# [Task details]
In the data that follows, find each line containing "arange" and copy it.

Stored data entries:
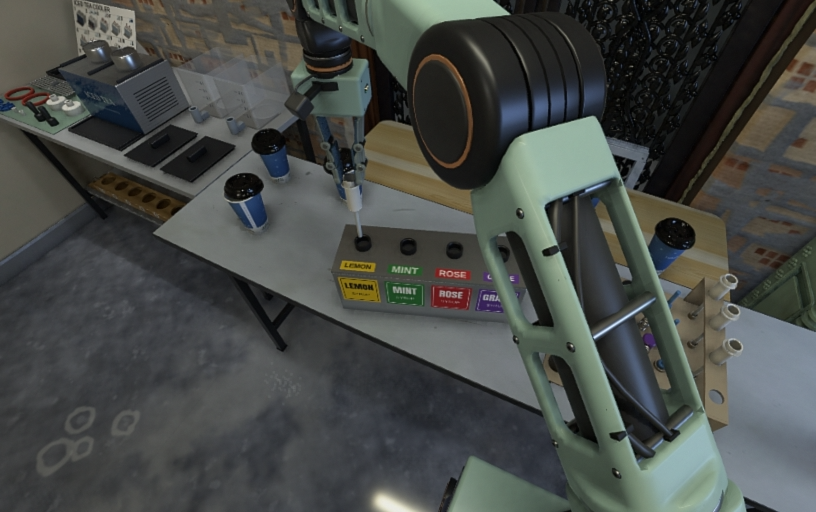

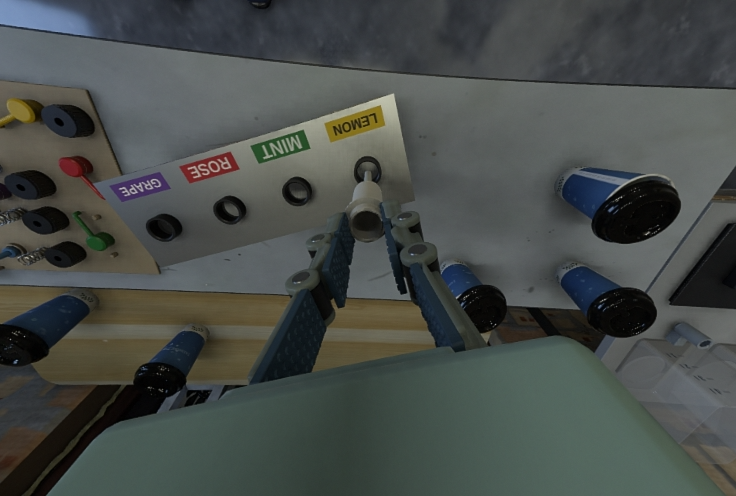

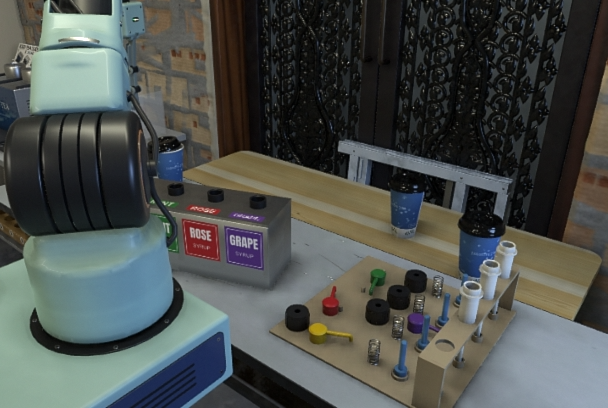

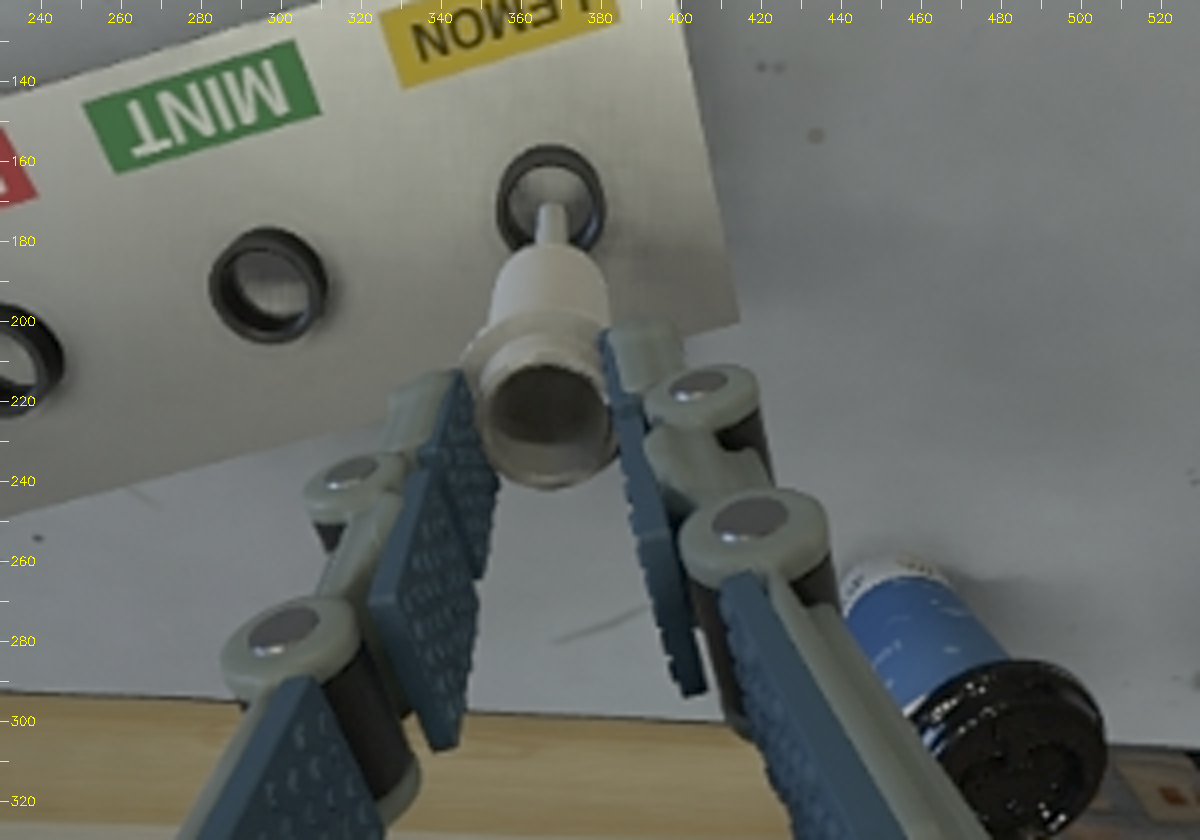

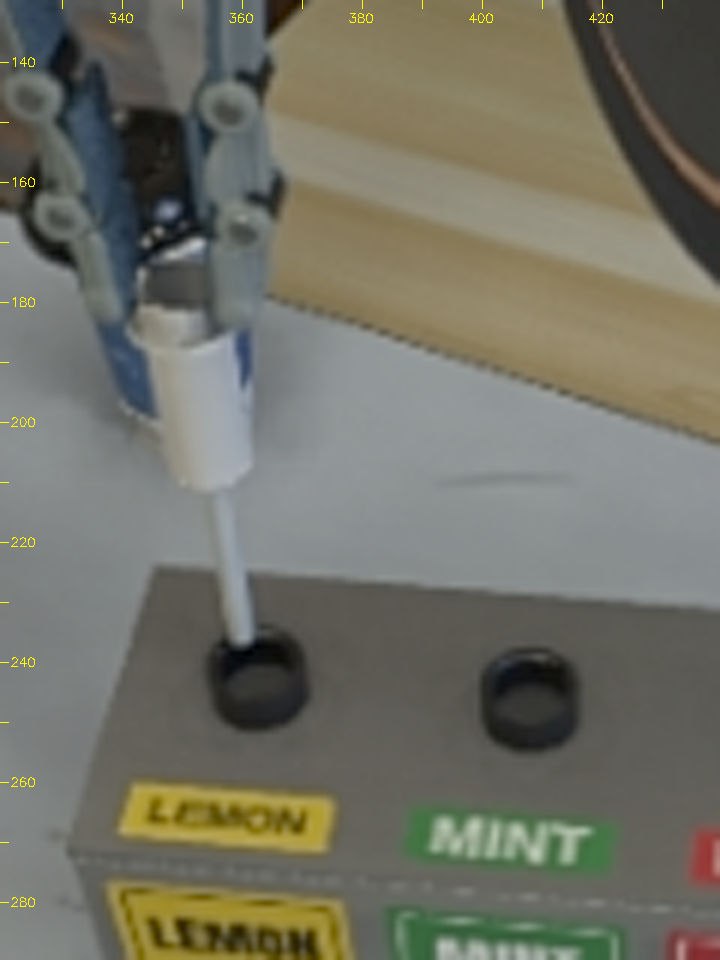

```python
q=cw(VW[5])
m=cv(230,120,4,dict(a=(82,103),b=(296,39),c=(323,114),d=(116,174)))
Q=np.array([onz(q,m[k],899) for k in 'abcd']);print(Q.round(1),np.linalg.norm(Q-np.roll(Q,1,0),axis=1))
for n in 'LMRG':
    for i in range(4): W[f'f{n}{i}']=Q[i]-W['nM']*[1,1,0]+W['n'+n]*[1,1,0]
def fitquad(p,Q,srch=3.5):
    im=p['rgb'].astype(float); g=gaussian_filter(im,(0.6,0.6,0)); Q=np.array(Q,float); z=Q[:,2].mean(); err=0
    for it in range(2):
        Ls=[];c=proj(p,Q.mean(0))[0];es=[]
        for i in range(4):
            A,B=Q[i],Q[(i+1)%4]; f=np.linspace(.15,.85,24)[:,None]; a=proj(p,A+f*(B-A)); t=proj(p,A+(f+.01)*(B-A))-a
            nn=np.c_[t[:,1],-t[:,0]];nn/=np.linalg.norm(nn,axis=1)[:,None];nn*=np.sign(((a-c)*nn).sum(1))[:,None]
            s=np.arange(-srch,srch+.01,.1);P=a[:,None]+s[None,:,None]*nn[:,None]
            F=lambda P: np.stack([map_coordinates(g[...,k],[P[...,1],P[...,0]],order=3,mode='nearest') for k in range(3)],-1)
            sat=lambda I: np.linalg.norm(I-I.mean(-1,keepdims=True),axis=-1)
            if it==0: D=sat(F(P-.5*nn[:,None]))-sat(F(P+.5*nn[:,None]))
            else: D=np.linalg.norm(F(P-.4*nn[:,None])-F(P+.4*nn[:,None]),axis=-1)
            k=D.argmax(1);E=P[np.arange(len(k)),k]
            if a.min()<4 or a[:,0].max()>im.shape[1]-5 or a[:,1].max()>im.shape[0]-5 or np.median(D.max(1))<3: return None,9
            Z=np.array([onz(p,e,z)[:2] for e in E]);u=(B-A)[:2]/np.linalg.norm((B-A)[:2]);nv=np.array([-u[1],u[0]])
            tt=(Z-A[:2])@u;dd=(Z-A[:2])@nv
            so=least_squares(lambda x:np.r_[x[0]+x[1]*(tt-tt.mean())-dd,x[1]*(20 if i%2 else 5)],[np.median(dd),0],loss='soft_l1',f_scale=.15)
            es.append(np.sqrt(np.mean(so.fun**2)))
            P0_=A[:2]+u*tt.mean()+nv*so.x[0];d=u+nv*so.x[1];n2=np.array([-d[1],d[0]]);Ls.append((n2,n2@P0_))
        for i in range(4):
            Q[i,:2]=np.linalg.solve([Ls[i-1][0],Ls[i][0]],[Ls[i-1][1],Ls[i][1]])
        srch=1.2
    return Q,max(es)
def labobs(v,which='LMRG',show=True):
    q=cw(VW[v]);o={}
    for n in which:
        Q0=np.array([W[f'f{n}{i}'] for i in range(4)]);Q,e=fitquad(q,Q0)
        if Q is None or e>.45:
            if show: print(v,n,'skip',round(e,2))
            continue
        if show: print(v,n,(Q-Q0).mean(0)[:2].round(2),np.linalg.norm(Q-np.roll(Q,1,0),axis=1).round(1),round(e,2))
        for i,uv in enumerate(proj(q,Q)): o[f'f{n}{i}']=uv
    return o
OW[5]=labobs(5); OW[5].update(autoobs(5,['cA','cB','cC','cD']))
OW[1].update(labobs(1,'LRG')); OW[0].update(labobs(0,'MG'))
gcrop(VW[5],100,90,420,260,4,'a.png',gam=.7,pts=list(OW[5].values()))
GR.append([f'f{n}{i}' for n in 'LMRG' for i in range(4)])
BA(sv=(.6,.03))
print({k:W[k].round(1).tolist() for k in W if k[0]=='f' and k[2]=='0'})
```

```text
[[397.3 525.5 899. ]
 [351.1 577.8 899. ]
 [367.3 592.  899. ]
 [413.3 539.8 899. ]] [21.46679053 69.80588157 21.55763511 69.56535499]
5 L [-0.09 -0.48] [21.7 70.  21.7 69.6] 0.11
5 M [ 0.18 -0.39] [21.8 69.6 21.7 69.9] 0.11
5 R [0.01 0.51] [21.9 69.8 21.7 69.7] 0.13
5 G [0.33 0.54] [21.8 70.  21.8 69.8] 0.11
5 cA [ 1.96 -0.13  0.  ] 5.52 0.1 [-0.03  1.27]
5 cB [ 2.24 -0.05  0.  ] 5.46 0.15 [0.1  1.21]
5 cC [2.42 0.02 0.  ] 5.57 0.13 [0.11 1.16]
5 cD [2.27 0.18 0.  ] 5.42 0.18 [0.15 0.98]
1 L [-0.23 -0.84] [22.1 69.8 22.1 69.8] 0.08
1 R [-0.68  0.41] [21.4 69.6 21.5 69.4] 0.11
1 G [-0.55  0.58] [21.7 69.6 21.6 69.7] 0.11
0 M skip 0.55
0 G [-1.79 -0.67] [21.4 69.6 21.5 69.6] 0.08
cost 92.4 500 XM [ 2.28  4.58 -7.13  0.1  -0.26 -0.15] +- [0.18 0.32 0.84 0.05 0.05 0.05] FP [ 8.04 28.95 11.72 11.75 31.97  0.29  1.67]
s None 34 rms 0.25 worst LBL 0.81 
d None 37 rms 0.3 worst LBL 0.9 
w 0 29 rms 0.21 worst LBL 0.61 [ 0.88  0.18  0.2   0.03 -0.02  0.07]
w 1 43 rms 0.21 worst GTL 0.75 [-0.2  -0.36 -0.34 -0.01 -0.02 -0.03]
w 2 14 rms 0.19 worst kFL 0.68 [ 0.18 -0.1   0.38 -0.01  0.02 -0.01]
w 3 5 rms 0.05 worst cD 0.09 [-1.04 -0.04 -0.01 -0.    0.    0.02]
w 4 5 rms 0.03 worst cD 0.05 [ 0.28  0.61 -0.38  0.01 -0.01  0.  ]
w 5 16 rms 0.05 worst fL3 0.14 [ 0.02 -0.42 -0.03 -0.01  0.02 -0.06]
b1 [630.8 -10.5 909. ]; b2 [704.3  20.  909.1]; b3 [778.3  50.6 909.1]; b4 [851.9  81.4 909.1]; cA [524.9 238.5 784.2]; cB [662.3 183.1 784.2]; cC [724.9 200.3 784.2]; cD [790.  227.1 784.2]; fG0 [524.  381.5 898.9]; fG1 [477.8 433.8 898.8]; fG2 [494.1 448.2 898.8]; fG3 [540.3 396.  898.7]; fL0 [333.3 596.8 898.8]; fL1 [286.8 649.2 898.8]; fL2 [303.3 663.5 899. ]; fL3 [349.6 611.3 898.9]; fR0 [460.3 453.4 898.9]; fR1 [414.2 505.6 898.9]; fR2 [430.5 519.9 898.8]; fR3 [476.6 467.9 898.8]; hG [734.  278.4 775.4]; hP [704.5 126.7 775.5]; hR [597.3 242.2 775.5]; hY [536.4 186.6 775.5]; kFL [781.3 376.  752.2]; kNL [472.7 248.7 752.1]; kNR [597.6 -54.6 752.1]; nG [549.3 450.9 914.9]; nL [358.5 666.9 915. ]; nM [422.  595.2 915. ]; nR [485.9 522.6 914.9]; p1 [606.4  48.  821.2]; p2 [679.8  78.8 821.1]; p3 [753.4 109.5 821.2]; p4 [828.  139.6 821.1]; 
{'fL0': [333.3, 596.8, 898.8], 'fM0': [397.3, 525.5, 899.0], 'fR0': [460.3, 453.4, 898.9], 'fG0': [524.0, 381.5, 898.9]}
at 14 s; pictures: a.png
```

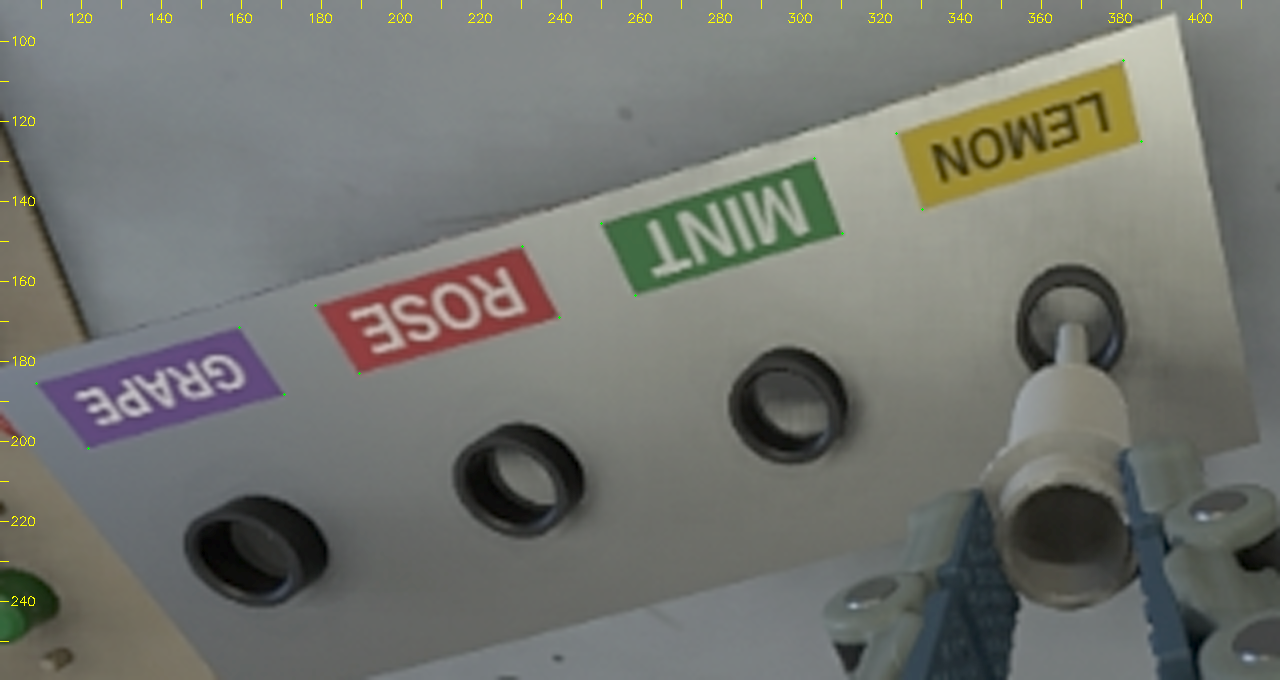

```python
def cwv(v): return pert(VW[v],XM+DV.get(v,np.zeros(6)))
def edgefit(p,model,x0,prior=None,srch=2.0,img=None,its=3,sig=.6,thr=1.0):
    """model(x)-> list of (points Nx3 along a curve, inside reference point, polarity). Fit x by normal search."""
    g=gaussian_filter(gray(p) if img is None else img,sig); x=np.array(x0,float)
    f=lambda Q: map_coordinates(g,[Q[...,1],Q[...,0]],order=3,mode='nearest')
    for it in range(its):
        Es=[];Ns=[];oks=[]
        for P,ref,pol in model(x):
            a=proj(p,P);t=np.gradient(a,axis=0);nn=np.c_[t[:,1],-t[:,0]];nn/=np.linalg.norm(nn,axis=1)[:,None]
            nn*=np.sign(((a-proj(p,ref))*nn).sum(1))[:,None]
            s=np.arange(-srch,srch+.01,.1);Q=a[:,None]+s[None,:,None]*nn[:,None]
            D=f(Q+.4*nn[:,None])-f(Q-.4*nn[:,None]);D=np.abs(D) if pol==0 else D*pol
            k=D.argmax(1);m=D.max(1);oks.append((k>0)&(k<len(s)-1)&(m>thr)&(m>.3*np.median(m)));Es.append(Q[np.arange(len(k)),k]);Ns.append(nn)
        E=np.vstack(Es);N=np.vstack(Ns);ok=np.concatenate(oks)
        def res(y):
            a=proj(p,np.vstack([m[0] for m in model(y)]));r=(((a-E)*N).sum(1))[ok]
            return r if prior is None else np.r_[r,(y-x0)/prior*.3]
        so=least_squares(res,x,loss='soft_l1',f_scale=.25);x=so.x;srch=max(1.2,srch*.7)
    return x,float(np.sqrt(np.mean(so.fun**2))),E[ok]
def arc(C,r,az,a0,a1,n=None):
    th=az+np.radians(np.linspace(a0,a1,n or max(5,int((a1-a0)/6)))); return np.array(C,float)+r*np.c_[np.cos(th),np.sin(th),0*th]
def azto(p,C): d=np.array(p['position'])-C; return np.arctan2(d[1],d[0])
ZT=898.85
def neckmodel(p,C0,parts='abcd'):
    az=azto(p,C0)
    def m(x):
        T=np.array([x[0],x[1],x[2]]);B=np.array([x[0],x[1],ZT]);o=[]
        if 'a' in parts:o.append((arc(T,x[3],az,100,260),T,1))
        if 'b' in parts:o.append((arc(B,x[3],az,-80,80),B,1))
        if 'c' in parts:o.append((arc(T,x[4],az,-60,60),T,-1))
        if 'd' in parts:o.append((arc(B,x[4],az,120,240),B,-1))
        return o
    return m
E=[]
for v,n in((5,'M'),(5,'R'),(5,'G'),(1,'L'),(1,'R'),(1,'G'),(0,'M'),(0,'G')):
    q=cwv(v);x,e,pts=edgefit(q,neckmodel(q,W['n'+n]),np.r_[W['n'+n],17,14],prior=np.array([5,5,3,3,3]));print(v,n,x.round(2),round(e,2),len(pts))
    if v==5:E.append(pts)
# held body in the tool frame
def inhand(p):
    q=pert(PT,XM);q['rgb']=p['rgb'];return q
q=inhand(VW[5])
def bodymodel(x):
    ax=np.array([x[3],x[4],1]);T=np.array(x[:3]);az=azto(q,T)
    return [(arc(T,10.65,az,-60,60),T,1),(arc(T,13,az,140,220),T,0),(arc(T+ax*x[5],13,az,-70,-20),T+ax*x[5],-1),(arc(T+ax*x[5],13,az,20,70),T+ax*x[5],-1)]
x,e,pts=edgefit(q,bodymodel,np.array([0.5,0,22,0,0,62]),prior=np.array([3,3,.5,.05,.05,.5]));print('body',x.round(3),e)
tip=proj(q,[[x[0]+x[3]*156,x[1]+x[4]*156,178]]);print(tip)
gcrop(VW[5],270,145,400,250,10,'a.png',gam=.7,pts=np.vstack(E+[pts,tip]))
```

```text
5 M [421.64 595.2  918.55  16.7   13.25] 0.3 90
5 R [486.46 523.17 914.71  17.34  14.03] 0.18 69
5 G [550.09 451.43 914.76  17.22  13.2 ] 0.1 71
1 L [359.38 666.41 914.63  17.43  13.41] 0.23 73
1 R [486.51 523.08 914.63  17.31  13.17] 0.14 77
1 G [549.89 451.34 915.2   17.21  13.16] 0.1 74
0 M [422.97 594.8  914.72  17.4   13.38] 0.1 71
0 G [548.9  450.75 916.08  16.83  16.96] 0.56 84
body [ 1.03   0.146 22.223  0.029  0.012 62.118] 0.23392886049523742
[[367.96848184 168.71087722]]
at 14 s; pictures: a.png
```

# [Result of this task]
            s=np.arange(-srch,srch+.01,.1);P=a[:,None]+s[None,:,None]*nn[:,None]
            k=D.argmax(1);E=P[np.arange(len(k)),k]
            s=np.arange(-srch,srch+.01,.1);Q=a[:,None]+s[None,:,None]*nn[:,None]
            k=D.argmax(1);m=D.max(1);oks.append((k>0)&(k<len(s)-1)&(m>thr)&(m>.3*np.median(m)));Es.append(Q[np.arange(len(k)),k]);Ns.append(nn)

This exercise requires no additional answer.